- Born: 1953 Maijdee, East Bengal, Pakistan
- Died: 23 September 1981 (aged 28) Rajshahi Central Jail, Rajshahi, Bangladesh
- Buried: Noakhali, Chittagong
- Allegiance: Bangladesh
- Branch: Bangladesh Army
- Service years: 1975–1981
- Rank: Major
- Unit: East Bengal Regiment
- Commands: Sub-Commander of Sector – II;
- Known for: Assassination of Ziaur Rahman
- Conflicts: Bangladesh Liberation War

= Mujibur Rahman (officer, born 1953) =

Bangladeshi army officer

Mujibur Rahman (1953 – 23 September 1981) was a Bangladeshi army officer who was executed for his alleged role in the assassination of President Ziaur Rahman.

== Career ==

=== Bangladesh Liberation War ===
Mujibur Rahman was born in Maijdi, Noakhali, in 1953. In 1970 Mujib was recruited as an airman in the Pakistan Air Force and was stationed in West Pakistan. When the Bangladesh Liberation War began, Mujibur who was in Karachi, fled to Bangladesh and fought in sector 2.

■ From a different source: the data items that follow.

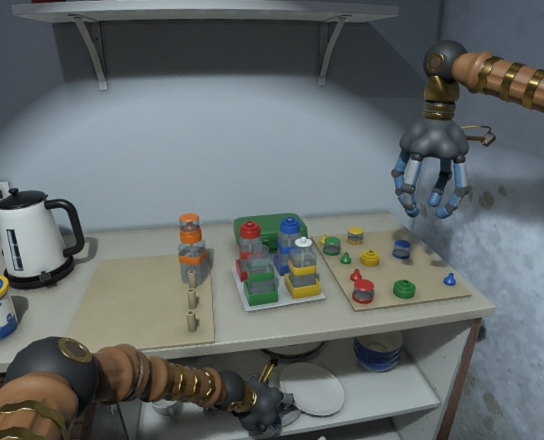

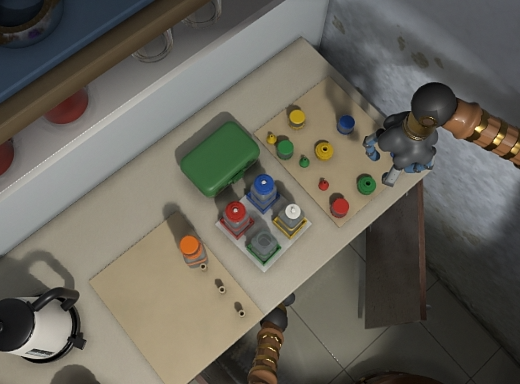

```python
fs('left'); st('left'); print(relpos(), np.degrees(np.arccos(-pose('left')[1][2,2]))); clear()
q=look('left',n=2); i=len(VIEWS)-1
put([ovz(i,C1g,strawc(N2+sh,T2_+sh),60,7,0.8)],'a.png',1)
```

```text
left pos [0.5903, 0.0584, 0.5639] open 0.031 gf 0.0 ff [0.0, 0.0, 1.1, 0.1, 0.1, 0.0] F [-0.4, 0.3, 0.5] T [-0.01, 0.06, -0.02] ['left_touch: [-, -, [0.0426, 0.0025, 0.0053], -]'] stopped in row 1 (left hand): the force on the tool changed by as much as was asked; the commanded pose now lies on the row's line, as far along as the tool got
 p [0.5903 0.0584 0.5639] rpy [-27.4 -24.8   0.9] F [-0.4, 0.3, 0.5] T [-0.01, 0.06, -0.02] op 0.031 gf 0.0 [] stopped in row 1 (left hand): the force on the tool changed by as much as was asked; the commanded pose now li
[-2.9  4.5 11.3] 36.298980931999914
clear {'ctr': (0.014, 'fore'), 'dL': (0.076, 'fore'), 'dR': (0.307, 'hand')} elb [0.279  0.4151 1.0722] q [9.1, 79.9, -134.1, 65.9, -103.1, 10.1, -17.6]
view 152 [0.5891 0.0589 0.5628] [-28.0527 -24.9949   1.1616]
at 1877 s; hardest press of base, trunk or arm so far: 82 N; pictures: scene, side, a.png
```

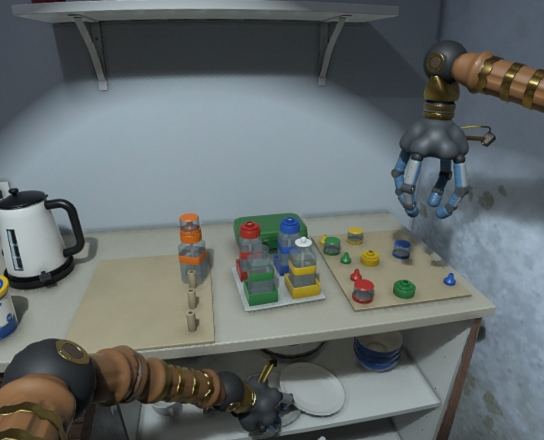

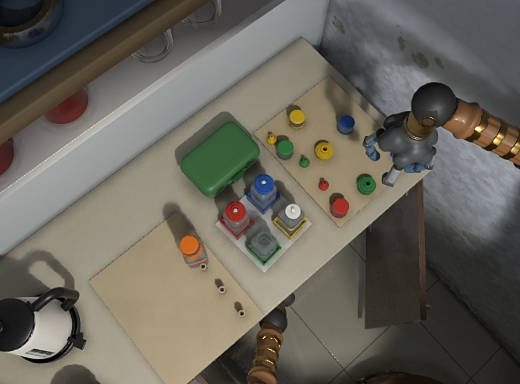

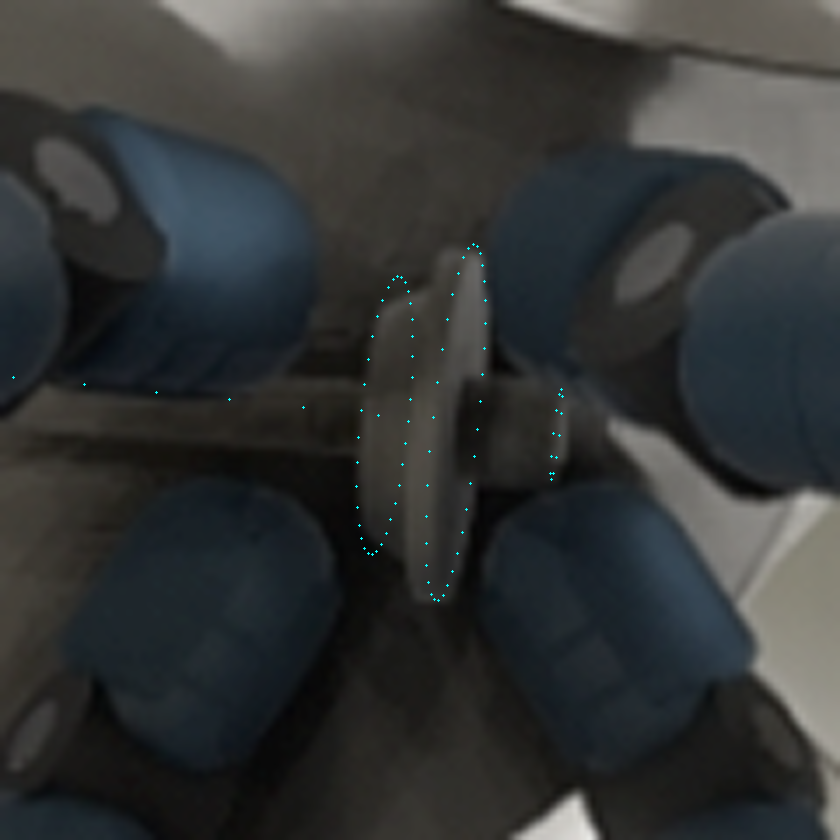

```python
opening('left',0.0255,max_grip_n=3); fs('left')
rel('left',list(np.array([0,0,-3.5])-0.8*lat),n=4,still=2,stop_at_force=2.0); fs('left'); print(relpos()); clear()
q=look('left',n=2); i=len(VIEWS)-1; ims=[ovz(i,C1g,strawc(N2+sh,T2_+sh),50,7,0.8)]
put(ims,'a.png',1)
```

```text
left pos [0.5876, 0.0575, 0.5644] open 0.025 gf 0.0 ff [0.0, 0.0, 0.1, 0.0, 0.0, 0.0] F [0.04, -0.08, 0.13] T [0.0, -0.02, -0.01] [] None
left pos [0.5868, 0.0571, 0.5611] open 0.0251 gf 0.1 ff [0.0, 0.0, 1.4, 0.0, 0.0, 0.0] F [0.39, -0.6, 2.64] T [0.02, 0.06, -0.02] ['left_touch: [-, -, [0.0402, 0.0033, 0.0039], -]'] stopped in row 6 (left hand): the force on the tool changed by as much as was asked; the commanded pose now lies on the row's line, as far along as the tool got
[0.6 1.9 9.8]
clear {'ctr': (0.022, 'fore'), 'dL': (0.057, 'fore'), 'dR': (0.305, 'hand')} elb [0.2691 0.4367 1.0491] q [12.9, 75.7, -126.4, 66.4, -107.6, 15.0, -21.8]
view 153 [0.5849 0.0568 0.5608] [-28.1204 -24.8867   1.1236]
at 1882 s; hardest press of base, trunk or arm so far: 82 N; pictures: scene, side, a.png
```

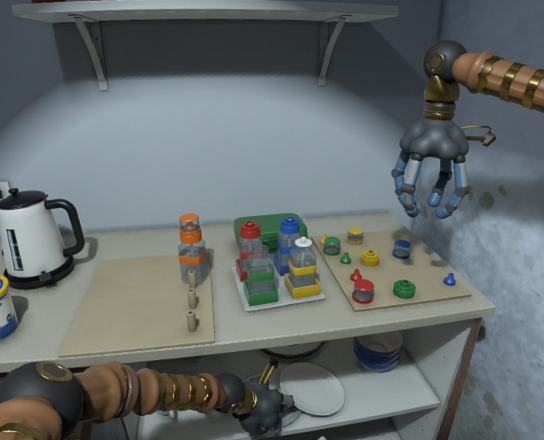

After the war, Mujibur joined the Bangladesh Military Academy in Comilla and was commissioned on 11 January 1975. During the first week of May 1981, Mujibur was promoted from captain to major.

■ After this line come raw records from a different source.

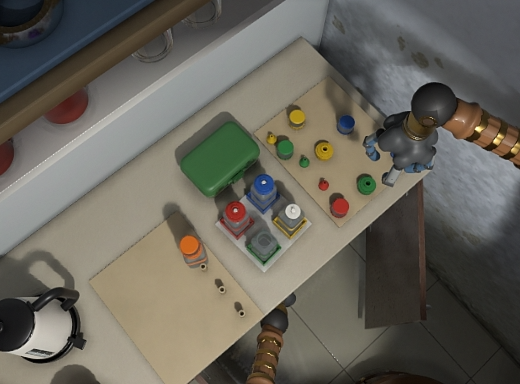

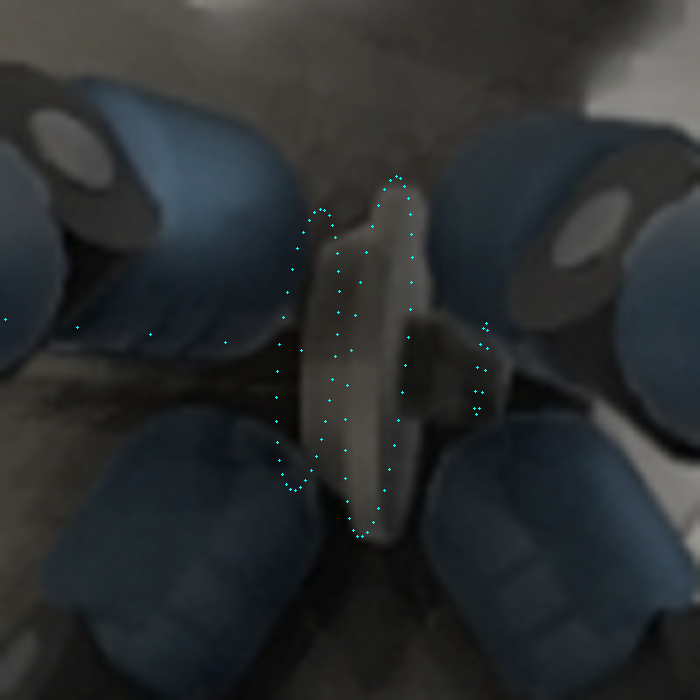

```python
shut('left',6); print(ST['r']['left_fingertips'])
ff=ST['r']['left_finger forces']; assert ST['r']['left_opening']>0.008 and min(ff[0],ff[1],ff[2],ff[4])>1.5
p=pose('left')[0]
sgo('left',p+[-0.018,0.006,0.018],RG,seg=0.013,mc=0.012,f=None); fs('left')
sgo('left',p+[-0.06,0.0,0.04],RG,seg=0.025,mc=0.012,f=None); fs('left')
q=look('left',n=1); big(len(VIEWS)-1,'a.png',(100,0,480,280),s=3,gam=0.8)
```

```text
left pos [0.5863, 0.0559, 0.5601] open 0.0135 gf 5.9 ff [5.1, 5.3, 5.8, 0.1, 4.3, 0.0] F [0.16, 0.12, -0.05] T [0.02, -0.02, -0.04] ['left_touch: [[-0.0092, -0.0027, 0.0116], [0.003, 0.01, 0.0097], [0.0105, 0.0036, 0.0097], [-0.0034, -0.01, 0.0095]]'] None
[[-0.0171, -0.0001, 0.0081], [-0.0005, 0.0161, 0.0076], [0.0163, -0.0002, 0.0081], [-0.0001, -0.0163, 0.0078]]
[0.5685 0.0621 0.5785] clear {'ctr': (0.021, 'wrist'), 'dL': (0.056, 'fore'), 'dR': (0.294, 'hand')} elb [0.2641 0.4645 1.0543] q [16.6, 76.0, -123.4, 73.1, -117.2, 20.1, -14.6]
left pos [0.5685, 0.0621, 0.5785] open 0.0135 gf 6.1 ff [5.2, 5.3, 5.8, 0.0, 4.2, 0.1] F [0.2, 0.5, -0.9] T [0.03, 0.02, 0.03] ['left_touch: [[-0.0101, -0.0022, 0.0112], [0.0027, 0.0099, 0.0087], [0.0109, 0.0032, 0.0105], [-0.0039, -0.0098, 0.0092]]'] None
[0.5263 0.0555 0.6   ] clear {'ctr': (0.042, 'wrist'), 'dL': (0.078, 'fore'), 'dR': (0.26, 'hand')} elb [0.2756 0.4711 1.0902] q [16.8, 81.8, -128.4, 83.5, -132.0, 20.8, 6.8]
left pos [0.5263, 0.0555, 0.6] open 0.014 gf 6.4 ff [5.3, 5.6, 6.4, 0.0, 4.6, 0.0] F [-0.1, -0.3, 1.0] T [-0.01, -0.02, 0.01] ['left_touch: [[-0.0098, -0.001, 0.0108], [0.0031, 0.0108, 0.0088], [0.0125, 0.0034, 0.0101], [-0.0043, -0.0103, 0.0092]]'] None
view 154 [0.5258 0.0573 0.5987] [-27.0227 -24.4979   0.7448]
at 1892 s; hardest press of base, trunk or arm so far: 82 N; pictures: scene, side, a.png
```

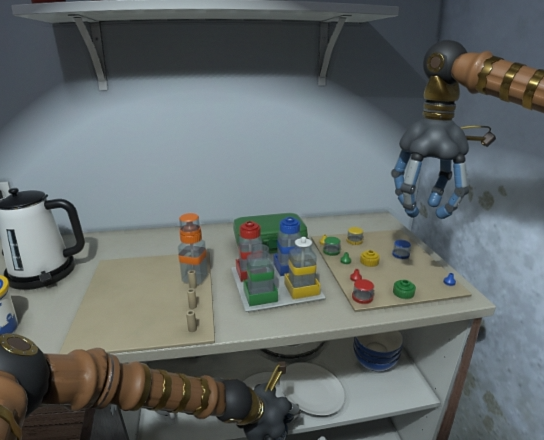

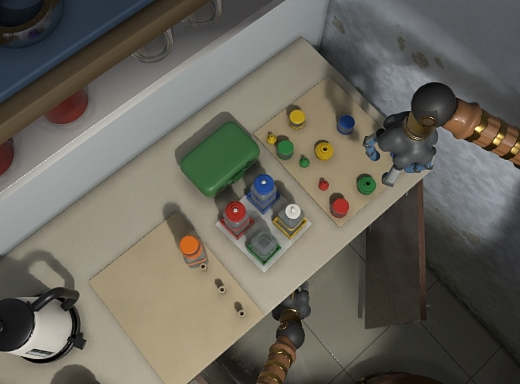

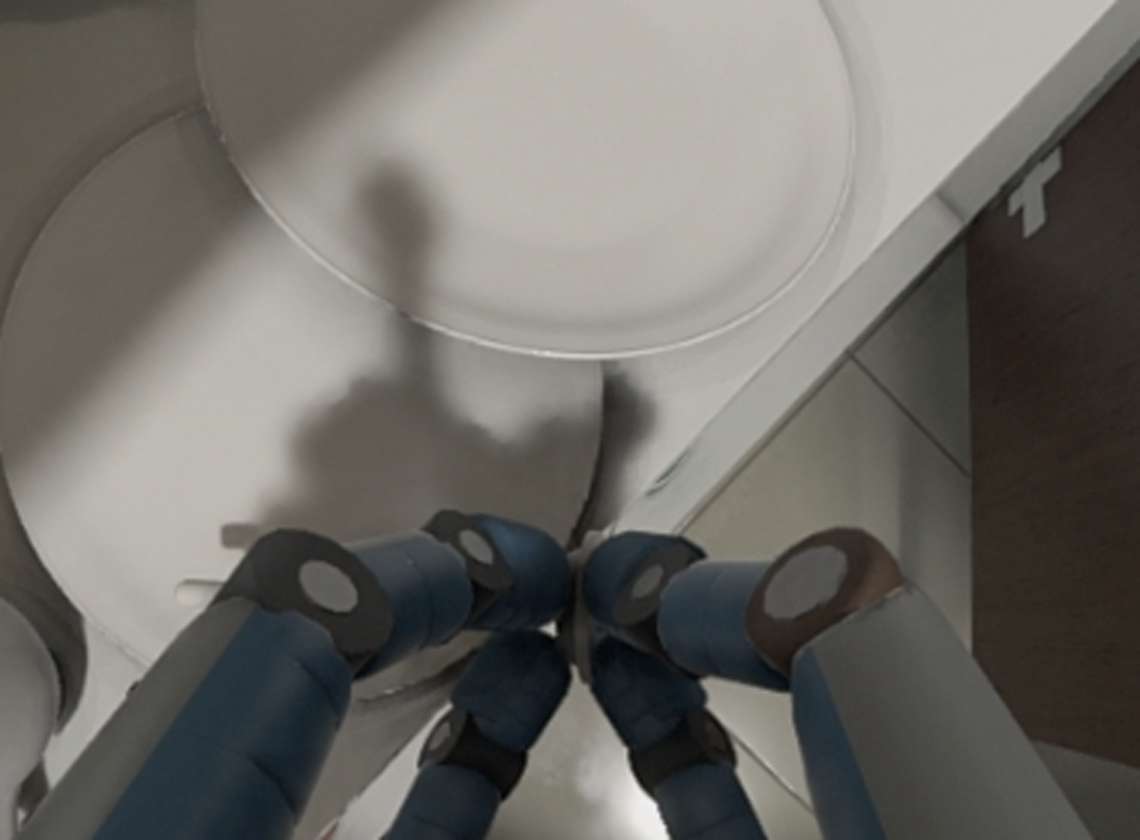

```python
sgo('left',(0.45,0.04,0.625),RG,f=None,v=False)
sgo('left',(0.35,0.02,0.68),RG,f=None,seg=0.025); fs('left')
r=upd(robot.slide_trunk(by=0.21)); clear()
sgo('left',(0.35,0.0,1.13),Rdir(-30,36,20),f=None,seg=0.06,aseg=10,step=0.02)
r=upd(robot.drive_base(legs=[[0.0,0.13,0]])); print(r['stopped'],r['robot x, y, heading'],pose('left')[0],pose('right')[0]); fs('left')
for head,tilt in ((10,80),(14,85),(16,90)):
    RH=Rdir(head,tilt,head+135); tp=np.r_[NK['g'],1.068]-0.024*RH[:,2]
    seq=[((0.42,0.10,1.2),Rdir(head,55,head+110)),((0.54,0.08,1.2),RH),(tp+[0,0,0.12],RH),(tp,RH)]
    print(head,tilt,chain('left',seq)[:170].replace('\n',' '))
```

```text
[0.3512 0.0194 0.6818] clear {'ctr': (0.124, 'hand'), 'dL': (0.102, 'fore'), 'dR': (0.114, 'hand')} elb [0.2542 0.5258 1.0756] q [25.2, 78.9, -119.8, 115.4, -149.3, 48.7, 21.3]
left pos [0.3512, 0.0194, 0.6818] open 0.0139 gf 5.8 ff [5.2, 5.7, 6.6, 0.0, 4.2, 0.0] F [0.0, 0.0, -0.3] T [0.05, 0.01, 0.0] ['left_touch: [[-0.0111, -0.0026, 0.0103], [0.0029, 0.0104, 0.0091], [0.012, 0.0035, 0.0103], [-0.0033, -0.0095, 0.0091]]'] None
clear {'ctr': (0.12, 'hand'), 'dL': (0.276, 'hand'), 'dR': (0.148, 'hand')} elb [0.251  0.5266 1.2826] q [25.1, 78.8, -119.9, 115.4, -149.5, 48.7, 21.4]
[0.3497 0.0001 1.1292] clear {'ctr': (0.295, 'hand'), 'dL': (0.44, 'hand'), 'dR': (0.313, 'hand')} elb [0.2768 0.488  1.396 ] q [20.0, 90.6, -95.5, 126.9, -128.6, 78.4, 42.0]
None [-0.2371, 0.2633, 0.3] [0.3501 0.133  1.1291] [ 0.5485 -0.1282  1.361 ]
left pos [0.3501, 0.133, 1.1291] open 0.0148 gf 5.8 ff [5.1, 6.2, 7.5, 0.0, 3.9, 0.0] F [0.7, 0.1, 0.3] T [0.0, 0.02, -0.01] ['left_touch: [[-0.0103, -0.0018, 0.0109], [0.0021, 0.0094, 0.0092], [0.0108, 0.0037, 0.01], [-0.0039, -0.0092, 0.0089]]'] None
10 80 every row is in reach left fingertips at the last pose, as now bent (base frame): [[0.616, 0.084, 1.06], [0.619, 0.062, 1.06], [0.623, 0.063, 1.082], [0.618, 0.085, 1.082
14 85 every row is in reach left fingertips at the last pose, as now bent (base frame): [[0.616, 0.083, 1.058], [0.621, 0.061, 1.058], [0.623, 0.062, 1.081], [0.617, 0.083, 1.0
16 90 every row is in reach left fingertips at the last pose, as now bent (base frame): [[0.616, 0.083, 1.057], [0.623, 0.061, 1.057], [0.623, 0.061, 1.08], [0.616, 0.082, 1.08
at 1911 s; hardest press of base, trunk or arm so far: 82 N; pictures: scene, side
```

=== Assassination of Ziaur Rahman ===
While Mujibur's role in the assassination of Ziaur Rahman isn't clear, Anthony Mascarenhas claims that on 29 May 1981, Mujibur received a copy of the accommodation arrangements of the Circuit House, where Zia was staying. This was provided to Mujibur by Lt. Colonel Mafuzur, who was also executed.

== Death ==
Mujibur was hanged on 23 September 1981, in Rajshahi Central Jail. His only child was born on 28 August 1981, but died 10 days later. In his last letter to his wife, he wroteLakshmi (Darling),

Take my love, first. But it will not be the last time; whenever you will remember me, you will find me. This, probably, is my last letter. Read the earlier ones, too. Do you remember after our engagement you gave me a poem of Tagore. Today I give you, end.